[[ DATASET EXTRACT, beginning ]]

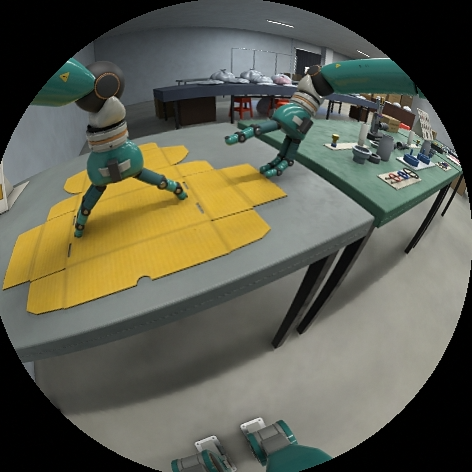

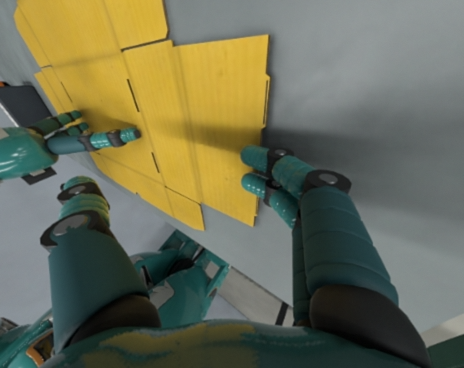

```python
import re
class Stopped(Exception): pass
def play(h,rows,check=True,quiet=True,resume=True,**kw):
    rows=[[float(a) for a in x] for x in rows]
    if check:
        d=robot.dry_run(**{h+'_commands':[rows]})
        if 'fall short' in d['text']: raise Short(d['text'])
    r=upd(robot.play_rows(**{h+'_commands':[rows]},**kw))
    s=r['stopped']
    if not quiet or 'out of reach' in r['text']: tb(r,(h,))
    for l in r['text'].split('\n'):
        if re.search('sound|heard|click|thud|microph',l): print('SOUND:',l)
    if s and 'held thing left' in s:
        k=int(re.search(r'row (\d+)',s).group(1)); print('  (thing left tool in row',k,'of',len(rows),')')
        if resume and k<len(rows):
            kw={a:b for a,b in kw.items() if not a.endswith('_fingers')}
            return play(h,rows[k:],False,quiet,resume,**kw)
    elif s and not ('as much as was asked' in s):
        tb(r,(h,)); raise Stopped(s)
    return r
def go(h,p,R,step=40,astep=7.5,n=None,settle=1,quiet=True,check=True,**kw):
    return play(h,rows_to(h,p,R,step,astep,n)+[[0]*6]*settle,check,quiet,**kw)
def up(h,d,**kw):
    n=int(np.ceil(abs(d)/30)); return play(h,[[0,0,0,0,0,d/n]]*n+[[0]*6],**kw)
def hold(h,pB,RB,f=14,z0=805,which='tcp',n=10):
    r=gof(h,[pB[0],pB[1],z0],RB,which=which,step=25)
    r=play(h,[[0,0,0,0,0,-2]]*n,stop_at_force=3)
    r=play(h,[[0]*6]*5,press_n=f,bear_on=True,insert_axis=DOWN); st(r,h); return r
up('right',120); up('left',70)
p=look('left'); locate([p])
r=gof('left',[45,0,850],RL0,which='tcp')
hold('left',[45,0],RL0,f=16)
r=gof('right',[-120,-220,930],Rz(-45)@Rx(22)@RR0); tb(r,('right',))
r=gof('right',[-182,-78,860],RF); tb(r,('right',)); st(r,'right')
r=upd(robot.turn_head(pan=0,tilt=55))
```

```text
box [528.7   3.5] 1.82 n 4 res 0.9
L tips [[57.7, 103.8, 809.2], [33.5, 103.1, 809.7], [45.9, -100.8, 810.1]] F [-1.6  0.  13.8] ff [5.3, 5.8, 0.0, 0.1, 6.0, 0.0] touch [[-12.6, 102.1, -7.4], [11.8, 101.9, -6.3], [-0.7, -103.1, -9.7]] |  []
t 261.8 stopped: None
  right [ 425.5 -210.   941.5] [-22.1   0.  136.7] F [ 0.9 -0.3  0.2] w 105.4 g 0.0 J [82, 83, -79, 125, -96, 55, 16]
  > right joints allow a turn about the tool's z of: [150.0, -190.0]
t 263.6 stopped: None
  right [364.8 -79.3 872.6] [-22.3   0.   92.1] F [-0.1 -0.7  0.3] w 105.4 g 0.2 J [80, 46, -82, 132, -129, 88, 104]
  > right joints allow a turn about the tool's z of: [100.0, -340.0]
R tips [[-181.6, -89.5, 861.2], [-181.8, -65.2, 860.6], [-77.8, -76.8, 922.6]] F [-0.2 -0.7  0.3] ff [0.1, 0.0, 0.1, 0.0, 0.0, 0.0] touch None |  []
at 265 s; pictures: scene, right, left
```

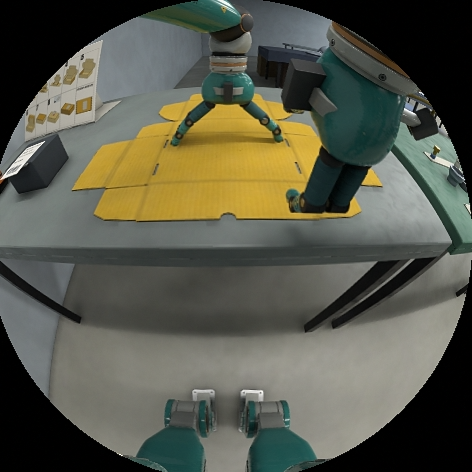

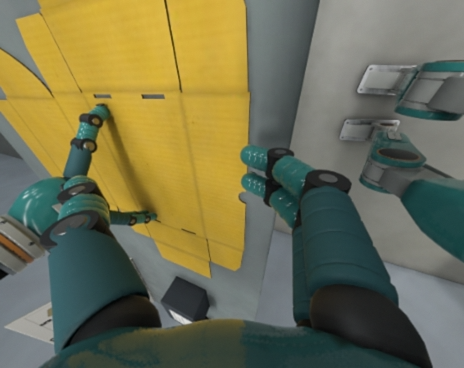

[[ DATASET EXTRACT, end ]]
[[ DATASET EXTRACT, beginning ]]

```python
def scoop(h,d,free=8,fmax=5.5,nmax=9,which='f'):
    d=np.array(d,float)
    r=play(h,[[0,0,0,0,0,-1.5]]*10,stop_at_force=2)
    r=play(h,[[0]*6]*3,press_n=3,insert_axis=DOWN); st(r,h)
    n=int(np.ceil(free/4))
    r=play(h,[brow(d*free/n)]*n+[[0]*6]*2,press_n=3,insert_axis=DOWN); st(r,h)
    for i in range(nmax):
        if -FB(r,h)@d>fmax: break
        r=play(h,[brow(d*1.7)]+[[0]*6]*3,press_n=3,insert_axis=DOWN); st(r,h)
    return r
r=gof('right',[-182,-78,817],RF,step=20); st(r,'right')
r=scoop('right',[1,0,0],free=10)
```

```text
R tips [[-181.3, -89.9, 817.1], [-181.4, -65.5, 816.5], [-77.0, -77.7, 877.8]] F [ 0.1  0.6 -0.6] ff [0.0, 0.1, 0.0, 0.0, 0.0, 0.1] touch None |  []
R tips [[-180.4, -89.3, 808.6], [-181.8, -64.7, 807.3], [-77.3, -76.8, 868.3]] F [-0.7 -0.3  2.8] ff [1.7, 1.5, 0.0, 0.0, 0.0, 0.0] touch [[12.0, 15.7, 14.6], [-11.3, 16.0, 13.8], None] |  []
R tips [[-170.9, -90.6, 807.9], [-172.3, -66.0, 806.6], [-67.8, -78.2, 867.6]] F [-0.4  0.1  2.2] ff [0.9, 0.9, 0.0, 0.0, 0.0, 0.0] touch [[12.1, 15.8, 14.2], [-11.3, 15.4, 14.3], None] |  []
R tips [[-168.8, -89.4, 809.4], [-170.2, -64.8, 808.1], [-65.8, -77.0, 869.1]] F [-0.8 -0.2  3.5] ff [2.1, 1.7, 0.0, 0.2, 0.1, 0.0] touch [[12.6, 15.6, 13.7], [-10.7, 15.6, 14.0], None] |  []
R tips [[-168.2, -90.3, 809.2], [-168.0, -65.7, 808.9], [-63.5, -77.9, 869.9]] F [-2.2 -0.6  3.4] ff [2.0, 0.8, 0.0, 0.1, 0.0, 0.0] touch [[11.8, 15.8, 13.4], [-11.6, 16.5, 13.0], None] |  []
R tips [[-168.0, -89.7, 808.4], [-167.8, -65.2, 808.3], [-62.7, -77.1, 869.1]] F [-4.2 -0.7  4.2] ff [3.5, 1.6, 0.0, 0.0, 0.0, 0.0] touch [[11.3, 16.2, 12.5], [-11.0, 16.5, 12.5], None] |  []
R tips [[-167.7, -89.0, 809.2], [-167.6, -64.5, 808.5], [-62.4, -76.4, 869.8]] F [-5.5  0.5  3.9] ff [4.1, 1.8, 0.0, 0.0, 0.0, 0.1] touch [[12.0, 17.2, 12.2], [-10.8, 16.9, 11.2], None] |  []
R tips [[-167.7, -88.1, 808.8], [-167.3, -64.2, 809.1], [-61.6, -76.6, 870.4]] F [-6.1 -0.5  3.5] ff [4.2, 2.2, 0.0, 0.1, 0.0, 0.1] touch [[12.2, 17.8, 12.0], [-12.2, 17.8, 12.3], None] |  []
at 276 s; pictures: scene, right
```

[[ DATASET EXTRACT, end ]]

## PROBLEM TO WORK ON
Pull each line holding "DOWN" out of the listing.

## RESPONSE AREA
    r=play(h,[[0]*6]*5,press_n=f,bear_on=True,insert_axis=DOWN); st(r,h); return r
    r=play(h,[[0]*6]*3,press_n=3,insert_axis=DOWN); st(r,h)
    r=play(h,[brow(d*free/n)]*n+[[0]*6]*2,press_n=3,insert_axis=DOWN); st(r,h)
        r=play(h,[brow(d*1.7)]+[[0]*6]*3,press_n=3,insert_axis=DOWN); st(r,h)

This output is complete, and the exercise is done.